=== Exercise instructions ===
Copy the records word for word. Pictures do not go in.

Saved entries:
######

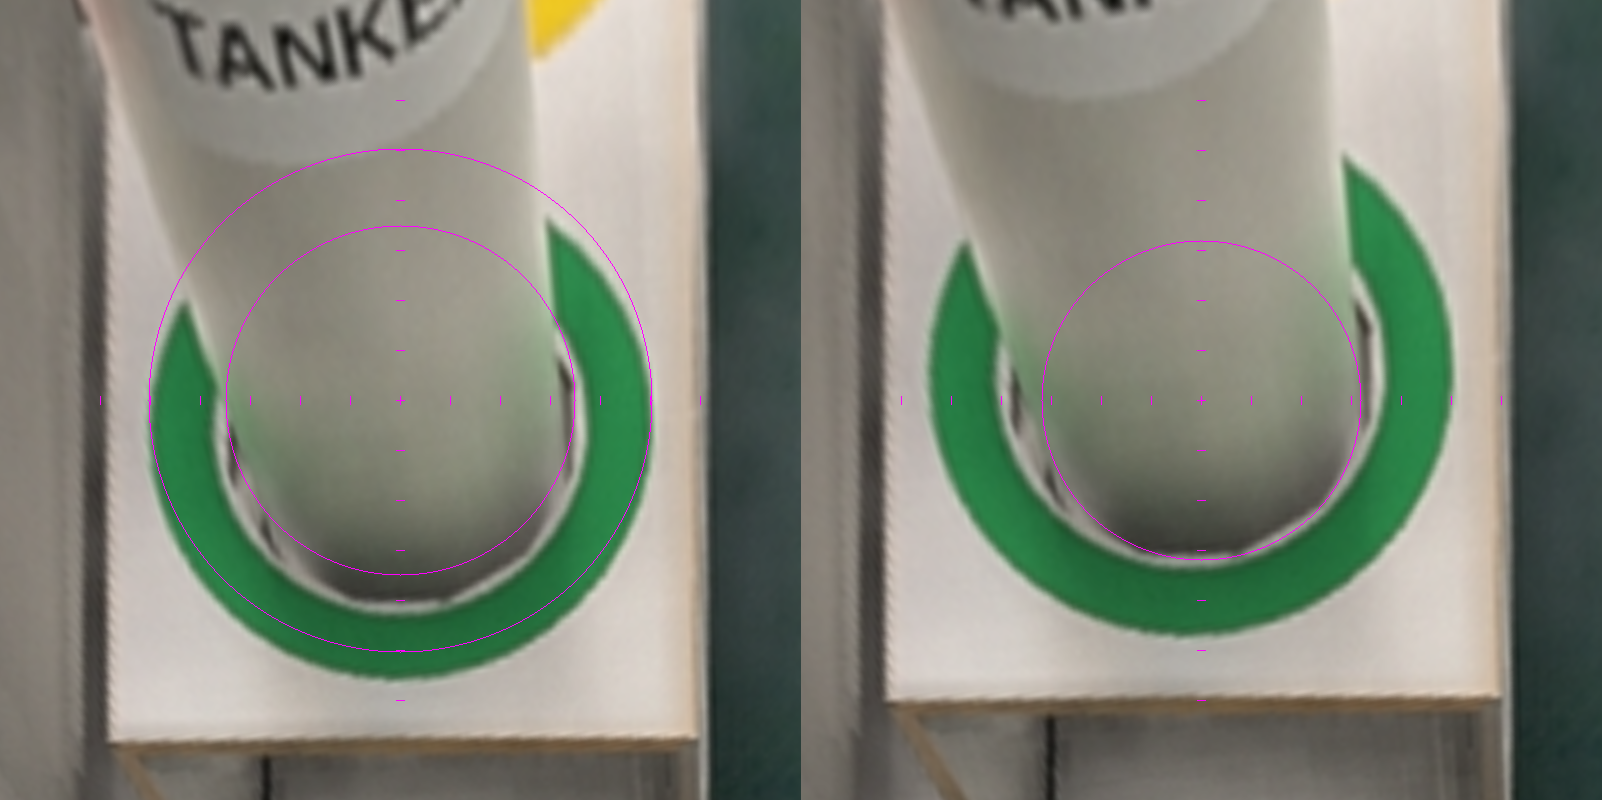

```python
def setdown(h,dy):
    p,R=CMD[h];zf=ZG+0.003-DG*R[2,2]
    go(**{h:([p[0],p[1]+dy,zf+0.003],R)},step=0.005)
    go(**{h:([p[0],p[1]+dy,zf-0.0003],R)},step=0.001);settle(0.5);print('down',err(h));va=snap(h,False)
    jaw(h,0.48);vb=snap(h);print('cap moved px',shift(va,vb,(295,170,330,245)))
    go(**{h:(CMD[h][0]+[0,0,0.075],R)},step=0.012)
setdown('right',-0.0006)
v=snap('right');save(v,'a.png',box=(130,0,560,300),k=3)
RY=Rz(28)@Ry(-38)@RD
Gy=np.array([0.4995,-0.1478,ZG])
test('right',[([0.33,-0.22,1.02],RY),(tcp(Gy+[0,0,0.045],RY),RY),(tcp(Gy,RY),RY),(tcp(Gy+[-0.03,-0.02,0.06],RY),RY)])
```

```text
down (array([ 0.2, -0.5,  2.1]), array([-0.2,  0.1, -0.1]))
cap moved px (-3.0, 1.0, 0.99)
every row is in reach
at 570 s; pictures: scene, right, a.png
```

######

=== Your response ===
```python
def setdown(h,dy):
    p,R=CMD[h];zf=ZG+0.003-DG*R[2,2]
    go(**{h:([p[0],p[1]+dy,zf+0.003],R)},step=0.005)
    go(**{h:([p[0],p[1]+dy,zf-0.0003],R)},step=0.001);settle(0.5);print('down',err(h));va=snap(h,False)
    jaw(h,0.48);vb=snap(h);print('cap moved px',shift(va,vb,(295,170,330,245)))
    go(**{h:(CMD[h][0]+[0,0,0.075],R)},step=0.012)
setdown('right',-0.0006)
v=snap('right');save(v,'a.png',box=(130,0,560,300),k=3)
RY=Rz(28)@Ry(-38)@RD
Gy=np.array([0.4995,-0.1478,ZG])
test('right',[([0.33,-0.22,1.02],RY),(tcp(Gy+[0,0,0.045],RY),RY),(tcp(Gy,RY),RY),(tcp(Gy+[-0.03,-0.02,0.06],RY),RY)])
```

```text
down (array([ 0.2, -0.5,  2.1]), array([-0.2,  0.1, -0.1]))
cap moved px (-3.0, 1.0, 0.99)
every row is in reach
at 570 s; pictures: scene, right, a.png
```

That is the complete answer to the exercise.